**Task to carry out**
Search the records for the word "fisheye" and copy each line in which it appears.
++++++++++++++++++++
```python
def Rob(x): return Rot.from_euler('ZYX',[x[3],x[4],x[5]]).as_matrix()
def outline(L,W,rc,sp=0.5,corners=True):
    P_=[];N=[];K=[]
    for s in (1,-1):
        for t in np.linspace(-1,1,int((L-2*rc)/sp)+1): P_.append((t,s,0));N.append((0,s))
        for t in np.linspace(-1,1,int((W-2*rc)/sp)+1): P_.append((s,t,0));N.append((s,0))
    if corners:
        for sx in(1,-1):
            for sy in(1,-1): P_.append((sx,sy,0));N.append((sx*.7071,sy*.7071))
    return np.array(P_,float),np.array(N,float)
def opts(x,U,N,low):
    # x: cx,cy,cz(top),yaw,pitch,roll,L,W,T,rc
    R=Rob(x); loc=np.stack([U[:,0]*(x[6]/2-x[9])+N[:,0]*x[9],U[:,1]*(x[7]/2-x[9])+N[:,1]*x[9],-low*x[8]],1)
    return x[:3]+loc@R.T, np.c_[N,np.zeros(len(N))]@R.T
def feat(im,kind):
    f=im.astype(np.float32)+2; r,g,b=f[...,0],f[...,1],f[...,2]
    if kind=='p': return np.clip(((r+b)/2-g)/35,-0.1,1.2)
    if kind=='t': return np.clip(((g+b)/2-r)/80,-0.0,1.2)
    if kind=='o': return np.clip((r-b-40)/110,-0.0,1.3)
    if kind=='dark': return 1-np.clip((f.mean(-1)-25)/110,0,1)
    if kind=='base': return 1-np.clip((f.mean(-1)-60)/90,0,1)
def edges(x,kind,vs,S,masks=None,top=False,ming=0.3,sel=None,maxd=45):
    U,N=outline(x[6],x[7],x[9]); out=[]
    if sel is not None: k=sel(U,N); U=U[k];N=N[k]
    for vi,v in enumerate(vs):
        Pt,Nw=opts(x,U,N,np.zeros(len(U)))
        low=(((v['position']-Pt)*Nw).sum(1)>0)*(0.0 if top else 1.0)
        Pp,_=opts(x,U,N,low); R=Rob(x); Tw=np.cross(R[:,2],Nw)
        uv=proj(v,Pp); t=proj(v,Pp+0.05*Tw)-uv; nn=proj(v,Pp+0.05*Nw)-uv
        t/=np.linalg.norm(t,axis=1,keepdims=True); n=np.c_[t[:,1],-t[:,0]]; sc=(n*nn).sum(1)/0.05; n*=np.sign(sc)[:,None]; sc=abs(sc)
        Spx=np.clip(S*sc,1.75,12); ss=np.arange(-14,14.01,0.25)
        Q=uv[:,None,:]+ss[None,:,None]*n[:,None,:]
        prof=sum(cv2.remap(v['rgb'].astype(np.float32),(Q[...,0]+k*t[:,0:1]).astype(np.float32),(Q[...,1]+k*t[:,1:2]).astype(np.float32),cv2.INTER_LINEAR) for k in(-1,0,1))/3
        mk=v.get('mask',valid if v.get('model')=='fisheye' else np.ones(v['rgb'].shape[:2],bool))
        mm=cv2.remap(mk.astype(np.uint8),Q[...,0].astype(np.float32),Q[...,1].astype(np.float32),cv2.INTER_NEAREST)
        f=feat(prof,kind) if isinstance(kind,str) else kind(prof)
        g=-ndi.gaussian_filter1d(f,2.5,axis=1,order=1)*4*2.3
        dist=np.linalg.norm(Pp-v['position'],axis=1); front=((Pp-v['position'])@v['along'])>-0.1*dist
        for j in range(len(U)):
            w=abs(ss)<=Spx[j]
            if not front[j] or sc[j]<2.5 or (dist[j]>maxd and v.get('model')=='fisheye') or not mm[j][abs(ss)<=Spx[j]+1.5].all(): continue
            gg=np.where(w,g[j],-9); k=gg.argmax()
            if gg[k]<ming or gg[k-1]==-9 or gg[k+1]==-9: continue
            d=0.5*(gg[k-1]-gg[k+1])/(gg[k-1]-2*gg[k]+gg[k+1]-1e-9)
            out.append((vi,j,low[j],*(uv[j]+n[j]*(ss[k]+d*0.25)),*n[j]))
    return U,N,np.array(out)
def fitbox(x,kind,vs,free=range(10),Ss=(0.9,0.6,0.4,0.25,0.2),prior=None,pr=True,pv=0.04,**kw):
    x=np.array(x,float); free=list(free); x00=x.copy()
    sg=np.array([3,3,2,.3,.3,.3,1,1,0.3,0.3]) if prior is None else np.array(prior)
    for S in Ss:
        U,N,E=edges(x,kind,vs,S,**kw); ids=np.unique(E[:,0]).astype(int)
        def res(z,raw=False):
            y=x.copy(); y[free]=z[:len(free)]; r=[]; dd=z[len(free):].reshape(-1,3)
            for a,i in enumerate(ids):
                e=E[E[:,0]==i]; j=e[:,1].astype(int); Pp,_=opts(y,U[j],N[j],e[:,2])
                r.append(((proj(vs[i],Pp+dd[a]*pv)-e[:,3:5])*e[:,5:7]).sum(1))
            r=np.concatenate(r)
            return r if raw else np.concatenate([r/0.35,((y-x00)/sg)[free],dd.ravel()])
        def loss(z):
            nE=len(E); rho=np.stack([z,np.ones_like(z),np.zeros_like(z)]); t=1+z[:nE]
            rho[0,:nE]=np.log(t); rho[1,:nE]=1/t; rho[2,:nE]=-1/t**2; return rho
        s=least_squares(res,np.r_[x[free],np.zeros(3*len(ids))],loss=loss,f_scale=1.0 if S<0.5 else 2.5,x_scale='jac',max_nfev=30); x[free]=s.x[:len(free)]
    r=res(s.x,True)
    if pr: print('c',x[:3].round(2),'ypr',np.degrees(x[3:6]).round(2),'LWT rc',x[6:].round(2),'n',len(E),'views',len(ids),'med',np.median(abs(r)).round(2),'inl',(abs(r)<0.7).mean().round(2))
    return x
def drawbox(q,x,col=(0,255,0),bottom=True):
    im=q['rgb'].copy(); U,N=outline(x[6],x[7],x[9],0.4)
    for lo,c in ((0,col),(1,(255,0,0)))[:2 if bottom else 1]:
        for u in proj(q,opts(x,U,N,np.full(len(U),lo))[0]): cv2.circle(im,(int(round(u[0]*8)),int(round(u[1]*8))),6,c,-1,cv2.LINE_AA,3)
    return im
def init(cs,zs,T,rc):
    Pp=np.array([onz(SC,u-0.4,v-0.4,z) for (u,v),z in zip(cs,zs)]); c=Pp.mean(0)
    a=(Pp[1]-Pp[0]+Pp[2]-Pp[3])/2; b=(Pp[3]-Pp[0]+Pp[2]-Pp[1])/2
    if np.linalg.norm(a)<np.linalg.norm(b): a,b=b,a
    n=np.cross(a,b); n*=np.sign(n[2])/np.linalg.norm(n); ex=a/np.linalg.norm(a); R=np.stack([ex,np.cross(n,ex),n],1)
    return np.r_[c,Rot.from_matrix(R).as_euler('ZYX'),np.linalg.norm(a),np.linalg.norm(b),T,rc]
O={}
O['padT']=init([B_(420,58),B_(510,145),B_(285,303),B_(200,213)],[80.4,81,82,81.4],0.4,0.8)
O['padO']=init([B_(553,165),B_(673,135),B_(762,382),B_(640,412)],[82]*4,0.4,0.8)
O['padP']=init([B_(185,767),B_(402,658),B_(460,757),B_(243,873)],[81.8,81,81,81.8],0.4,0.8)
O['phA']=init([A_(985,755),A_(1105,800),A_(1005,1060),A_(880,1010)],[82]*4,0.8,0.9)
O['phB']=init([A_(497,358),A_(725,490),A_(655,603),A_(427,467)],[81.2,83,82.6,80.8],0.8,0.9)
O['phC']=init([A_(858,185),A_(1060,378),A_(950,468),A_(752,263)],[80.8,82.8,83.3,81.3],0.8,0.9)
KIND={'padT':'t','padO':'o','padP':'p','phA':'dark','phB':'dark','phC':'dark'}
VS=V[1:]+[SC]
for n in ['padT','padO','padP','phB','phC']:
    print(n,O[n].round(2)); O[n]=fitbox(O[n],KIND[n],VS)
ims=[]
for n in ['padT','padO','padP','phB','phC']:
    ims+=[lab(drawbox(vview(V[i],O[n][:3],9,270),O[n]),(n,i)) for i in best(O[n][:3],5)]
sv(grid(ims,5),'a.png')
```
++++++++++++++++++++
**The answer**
        mk=v.get('mask',valid if v.get('model')=='fisheye' else np.ones(v['rgb'].shape[:2],bool))
            if not front[j] or sc[j]<2.5 or (dist[j]>maxd and v.get('model')=='fisheye') or not mm[j][abs(ss)<=Spx[j]+1.5].all(): continue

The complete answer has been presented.